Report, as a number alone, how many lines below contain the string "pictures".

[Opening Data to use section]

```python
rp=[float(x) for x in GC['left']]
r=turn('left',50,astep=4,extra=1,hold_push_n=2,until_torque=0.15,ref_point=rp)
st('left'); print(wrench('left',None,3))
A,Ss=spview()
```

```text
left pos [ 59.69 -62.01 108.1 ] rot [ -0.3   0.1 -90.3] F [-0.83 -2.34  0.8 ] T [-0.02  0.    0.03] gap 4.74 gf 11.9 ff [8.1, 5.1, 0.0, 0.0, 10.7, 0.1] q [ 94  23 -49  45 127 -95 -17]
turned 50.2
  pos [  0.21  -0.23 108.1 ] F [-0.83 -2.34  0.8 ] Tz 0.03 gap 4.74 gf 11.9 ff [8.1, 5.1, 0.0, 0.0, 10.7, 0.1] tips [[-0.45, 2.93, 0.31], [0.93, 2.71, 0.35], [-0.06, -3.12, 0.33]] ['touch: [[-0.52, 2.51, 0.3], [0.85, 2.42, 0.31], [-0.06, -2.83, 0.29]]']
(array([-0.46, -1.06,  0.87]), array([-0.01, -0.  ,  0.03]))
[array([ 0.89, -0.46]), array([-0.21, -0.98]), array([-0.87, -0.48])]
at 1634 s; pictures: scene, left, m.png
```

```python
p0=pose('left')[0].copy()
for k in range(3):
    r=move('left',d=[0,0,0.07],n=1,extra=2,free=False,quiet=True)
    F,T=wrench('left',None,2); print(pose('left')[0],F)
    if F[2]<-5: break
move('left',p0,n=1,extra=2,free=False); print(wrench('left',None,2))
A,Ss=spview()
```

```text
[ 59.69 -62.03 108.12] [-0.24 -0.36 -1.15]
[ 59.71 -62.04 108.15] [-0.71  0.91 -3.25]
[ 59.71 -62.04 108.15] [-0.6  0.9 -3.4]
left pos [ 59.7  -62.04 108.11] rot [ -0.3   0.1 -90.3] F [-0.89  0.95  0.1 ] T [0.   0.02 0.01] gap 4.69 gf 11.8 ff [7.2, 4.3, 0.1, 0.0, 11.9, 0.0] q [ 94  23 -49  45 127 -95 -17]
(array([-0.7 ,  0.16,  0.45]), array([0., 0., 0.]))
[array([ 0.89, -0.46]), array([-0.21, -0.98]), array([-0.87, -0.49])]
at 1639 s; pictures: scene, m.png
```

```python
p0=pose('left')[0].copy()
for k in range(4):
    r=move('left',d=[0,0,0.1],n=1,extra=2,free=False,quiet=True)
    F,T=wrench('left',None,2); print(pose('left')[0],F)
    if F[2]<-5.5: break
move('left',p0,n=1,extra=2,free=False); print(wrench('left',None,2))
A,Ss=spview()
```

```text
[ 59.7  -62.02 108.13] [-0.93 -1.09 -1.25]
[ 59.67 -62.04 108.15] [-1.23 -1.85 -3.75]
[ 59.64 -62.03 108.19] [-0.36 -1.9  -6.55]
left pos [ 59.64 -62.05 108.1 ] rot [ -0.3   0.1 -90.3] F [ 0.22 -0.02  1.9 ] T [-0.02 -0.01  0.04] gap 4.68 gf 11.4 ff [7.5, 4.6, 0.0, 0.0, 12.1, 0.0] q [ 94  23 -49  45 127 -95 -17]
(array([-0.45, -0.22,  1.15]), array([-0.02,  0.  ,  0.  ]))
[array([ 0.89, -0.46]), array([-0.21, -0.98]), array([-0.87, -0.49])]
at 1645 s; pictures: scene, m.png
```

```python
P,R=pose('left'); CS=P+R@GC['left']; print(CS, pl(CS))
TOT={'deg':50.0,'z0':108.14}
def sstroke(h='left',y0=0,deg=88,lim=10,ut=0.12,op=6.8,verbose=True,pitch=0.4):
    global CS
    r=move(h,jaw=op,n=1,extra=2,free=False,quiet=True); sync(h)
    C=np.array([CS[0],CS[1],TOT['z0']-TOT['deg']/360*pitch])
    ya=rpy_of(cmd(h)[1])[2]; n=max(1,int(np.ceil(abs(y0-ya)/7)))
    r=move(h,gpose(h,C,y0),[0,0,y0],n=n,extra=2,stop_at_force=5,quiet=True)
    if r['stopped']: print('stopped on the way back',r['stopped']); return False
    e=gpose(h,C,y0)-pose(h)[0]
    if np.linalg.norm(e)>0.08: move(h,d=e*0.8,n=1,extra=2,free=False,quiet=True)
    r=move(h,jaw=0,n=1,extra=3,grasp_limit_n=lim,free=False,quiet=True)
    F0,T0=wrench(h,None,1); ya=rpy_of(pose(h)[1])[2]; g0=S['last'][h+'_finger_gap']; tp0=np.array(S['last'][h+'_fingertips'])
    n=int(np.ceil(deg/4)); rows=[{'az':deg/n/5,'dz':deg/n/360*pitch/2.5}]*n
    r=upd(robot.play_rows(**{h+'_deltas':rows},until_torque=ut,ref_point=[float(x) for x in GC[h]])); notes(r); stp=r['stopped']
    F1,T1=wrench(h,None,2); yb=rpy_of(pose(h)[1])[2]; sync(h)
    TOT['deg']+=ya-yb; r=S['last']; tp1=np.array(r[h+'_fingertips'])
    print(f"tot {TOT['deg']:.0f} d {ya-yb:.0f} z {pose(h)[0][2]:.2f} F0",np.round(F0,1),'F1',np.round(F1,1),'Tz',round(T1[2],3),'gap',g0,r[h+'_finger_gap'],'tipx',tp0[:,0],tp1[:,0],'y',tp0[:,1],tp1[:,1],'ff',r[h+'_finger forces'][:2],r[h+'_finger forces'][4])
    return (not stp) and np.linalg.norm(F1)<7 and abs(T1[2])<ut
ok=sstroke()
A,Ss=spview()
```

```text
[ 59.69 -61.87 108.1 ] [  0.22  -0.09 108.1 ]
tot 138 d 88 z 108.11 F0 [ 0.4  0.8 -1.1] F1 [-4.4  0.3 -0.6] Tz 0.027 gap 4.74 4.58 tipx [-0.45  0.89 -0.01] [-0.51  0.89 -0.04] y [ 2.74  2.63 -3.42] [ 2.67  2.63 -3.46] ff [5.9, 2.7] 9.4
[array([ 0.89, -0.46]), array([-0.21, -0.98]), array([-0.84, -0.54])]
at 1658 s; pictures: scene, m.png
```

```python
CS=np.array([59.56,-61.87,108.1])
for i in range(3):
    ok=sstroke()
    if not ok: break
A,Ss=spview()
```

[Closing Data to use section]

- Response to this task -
4